Scaramucci said he wants to let Trump be Trump. Here’s what that looks like 72 hours in.

Impact

Anthony Scaramucci’s tenure as White House communications director has begun — and so too has his plan to let President Donald Trump be Trump.

“I want the president to be the president and I want him to express the full nature of his personality,” Scaramucci said Sunday on Fox News Sunday.

That plan is in full swing, with Trump rattling off tweets on topics that do nothing to serve his agenda — including commenting on his pardoning powers, attacking members of his own party and even publicly belittling his own attorney general.

Trump has, of course, tweeted distracting and jarring missives since he was inaugurated six months ago — including a vulgar comment about MSNBC’s Mika Brzezinski, a threat to former FBI Director James Comey and a meme depicting himself physically assaulting CNN.

But since Trump announced Scaramucci as communications director roughly three days ago, the tweets seem to have grown more frequent and more angry, suggesting that his revamped communications department is increasingly comfortable with the president controlling his own messaging.

Continuing to tweet about Russia, including explosive comments about pardons and his frustration with “beleaguered” Attorney General Jeff Sessions, ensures that the media will continue to cover the Russia investigation and the palace intrigue into the dysfunction in the White House.

And that won’t do anything to help accomplish his big-ticket agenda items, nor grow his floundering approval rating, which hovers just below 40% — a historic low for a president at the six-month mark of his first term.

Congressional Republicans, frustrated with having to answer for Trump’s behavior, know this is true.

Politico reported Monday that Congressional Republicans are in a state of “despair” as they slowly watch the legislative calendar fly by without passing any of the major reforms both Trump and the GOP promised voters.

Soon, Congress will need to turn to dire agenda items such as raising the debt ceiling and funding the government, which will take precedent over repealing the Affordable Care Act and reforming the tax code, two of Trump and the Republican Party’s biggest promises during the campaign.
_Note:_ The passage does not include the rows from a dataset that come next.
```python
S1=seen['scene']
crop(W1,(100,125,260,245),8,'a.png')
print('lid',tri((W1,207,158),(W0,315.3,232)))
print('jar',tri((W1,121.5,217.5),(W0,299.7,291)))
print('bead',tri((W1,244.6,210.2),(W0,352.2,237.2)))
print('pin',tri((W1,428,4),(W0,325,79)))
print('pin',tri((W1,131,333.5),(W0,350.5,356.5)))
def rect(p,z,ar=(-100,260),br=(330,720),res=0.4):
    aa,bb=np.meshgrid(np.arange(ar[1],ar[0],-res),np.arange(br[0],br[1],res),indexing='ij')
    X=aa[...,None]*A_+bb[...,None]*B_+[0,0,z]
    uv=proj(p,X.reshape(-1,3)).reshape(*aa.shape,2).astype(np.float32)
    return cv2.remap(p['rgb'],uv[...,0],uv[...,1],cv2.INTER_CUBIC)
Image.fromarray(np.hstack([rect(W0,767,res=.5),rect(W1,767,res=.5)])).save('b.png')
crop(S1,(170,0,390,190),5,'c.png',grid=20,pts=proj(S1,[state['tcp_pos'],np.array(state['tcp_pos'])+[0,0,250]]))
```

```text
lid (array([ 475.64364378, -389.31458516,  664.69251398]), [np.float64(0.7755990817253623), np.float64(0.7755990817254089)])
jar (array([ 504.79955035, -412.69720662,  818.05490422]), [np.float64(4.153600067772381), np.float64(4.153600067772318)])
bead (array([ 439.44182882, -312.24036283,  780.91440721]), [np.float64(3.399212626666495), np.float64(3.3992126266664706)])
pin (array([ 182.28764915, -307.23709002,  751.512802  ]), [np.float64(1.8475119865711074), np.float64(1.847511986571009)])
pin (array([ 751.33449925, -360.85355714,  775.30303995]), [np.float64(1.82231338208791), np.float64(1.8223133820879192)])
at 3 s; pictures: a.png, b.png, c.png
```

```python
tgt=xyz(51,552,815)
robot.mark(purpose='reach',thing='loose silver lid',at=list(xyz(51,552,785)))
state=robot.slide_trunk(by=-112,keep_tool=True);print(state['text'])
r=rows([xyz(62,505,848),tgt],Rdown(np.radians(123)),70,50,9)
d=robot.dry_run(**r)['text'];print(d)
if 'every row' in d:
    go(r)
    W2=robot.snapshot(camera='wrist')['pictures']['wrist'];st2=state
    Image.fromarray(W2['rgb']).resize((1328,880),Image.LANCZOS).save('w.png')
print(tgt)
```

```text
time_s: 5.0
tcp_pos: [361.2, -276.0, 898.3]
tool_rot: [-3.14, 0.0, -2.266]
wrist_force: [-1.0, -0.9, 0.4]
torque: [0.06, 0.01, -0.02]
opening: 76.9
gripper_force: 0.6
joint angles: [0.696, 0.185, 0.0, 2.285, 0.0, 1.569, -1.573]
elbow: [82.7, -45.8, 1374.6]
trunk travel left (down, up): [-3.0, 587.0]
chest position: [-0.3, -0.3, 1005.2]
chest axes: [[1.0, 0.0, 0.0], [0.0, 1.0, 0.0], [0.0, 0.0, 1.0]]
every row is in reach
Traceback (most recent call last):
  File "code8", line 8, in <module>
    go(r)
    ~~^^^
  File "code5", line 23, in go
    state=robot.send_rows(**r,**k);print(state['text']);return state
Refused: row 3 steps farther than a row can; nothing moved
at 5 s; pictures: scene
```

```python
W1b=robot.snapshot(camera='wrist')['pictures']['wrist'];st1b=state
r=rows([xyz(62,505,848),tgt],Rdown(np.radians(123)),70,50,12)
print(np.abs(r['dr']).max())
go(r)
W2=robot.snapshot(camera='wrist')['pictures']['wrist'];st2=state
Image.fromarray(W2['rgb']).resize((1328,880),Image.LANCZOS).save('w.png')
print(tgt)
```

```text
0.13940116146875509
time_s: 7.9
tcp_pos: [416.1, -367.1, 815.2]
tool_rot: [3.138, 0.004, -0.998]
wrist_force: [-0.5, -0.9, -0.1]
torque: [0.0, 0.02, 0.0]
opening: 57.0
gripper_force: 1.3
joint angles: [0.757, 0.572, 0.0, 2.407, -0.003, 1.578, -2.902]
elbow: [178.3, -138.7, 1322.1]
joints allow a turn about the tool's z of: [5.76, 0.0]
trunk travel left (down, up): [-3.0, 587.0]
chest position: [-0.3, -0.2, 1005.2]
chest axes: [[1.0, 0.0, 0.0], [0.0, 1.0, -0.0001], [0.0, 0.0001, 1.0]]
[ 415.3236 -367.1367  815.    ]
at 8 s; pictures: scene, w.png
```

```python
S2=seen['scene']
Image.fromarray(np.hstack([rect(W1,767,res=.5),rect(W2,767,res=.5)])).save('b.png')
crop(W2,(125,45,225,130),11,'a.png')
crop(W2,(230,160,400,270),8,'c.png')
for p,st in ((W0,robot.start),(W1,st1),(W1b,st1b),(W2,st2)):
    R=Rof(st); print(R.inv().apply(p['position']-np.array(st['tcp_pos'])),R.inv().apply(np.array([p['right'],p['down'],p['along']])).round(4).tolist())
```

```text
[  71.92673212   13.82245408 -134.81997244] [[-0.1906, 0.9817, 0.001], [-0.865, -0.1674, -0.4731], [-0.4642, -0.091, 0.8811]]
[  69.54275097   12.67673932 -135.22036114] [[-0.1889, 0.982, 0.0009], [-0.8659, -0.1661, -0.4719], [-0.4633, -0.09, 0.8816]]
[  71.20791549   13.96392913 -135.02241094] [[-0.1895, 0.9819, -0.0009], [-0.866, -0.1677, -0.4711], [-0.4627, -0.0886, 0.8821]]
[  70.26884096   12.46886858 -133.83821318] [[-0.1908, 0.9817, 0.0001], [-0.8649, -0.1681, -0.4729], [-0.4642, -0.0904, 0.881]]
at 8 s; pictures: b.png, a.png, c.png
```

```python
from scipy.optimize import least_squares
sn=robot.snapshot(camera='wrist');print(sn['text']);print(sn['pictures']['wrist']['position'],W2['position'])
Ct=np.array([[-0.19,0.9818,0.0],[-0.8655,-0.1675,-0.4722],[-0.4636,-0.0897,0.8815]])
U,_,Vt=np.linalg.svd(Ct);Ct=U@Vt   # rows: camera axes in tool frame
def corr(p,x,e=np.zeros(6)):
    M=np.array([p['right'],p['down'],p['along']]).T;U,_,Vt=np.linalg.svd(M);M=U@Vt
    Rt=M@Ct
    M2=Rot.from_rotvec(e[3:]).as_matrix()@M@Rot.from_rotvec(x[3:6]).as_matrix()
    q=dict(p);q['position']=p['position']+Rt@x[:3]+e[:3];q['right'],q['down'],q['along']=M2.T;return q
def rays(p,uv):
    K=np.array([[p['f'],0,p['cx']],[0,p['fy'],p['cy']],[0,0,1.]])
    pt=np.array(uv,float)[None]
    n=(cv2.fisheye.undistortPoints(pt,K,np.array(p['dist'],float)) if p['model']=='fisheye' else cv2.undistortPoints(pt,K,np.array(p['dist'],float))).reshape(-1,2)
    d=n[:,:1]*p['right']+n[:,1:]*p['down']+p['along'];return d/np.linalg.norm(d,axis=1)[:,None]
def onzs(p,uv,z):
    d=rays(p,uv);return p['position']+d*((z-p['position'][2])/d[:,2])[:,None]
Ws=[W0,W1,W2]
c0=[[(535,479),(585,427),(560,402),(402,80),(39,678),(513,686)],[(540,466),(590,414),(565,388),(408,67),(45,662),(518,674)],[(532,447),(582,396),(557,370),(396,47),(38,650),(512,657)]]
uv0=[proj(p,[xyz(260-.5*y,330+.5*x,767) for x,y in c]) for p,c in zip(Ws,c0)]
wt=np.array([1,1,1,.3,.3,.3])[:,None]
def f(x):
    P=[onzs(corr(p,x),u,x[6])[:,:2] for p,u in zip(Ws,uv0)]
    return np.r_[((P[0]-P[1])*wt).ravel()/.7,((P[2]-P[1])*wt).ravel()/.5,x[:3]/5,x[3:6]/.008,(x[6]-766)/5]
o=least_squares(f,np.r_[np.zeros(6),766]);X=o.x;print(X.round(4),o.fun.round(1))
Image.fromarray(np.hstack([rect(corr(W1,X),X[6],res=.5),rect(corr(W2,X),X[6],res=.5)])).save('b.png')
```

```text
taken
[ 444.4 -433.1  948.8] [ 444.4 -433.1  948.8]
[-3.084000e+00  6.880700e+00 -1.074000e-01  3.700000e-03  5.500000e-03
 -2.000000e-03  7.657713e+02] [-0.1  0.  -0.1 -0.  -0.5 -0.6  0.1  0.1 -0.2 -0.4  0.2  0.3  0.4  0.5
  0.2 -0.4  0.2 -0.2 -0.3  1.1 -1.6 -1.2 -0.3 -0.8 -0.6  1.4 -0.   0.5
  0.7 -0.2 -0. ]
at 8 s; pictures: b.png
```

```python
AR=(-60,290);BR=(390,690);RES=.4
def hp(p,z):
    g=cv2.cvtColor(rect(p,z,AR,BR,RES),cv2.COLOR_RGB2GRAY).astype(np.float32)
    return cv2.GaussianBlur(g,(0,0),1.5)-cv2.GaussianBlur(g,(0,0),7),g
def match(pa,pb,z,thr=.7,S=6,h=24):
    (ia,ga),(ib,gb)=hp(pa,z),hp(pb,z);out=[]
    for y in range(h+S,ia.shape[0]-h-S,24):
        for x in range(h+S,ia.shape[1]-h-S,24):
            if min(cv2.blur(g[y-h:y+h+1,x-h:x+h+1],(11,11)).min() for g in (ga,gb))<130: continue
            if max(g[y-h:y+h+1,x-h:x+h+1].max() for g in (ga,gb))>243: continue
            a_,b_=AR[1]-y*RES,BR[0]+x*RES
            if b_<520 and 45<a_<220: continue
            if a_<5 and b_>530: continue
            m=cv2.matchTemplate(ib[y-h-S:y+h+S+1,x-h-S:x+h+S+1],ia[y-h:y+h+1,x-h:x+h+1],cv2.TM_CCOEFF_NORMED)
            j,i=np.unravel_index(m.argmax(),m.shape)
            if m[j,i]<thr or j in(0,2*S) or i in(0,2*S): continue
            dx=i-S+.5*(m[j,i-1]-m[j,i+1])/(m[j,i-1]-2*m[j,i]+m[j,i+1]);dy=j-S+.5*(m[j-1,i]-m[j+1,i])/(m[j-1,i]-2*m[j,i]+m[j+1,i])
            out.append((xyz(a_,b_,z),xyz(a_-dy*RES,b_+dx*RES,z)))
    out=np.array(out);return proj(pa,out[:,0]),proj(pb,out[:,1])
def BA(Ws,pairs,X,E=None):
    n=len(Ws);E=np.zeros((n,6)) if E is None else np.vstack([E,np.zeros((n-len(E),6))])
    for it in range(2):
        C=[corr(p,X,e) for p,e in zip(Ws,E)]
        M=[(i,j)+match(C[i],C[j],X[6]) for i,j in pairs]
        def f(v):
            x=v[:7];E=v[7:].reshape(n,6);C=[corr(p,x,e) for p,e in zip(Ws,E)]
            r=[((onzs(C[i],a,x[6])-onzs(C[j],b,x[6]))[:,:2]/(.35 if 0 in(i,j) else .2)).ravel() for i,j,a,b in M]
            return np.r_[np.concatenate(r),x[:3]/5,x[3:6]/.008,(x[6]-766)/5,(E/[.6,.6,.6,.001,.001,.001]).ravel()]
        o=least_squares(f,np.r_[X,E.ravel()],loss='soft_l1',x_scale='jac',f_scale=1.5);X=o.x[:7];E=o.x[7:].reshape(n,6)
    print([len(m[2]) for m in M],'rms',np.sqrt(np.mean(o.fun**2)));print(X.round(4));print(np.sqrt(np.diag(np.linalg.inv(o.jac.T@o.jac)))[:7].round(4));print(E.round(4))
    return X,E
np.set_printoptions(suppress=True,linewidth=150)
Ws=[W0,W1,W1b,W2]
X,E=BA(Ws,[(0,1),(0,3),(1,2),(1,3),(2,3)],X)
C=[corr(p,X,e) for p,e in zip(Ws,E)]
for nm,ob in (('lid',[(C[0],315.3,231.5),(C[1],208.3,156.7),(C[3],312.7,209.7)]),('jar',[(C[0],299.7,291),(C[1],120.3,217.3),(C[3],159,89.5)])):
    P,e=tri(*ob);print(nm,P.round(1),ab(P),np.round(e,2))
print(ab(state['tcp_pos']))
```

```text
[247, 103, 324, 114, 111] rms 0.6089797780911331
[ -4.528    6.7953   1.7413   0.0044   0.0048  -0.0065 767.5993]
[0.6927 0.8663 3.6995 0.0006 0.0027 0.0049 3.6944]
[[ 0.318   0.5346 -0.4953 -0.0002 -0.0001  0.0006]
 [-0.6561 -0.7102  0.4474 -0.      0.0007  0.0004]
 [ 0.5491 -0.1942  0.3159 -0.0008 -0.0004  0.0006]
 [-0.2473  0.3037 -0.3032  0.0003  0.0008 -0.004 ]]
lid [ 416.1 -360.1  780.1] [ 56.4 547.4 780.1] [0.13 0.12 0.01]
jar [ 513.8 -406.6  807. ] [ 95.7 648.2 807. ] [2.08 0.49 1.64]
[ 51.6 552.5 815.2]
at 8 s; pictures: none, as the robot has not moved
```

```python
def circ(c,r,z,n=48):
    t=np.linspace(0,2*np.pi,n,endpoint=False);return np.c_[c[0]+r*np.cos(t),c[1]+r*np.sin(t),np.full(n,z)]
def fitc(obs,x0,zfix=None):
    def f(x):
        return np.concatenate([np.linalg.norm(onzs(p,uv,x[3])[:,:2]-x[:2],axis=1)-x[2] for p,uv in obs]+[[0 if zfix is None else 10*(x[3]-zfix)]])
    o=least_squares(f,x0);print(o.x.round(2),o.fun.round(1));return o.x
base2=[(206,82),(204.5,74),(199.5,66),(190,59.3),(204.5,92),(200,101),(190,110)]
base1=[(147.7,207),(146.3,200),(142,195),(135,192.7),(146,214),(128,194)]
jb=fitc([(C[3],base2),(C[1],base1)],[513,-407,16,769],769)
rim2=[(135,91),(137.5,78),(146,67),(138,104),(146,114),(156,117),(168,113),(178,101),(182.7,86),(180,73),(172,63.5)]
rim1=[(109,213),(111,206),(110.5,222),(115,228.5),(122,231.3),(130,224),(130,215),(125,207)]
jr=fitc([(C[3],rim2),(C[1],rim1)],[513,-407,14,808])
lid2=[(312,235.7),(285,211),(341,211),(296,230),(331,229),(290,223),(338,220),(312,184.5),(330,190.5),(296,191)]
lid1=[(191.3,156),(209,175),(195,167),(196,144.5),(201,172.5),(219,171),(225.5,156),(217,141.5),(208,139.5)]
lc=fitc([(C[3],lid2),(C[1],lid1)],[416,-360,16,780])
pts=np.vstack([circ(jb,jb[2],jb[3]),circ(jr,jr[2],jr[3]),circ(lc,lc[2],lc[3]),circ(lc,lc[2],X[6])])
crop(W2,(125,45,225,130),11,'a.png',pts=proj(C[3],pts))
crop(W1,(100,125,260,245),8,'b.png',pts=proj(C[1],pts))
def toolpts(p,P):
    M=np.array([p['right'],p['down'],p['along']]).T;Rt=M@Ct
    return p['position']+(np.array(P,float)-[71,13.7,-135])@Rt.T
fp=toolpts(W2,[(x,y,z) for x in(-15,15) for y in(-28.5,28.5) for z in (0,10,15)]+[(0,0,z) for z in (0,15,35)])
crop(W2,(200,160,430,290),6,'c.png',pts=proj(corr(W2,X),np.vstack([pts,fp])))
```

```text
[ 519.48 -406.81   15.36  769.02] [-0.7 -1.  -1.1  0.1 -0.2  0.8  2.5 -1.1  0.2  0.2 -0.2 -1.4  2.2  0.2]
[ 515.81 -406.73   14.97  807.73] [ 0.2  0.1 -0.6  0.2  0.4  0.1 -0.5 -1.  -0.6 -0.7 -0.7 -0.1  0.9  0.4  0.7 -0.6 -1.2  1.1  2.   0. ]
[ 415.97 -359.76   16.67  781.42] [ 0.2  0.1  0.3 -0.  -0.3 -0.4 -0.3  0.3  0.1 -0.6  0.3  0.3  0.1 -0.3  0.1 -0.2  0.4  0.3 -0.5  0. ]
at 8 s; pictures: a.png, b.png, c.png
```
And that reality has ticked off Republicans such as Rep. Mike Simpson (R-Idaho).

“I don’t even pay any attention to what is going on with the administration because I don’t care. They’re a distraction. The family is a distraction, the president is a distraction,” Simpson told Politico. “At first, it was ‘Well yeah, this is the guy we elected. He’ll learn, he’ll learn.’ And you just don’t see that happening.”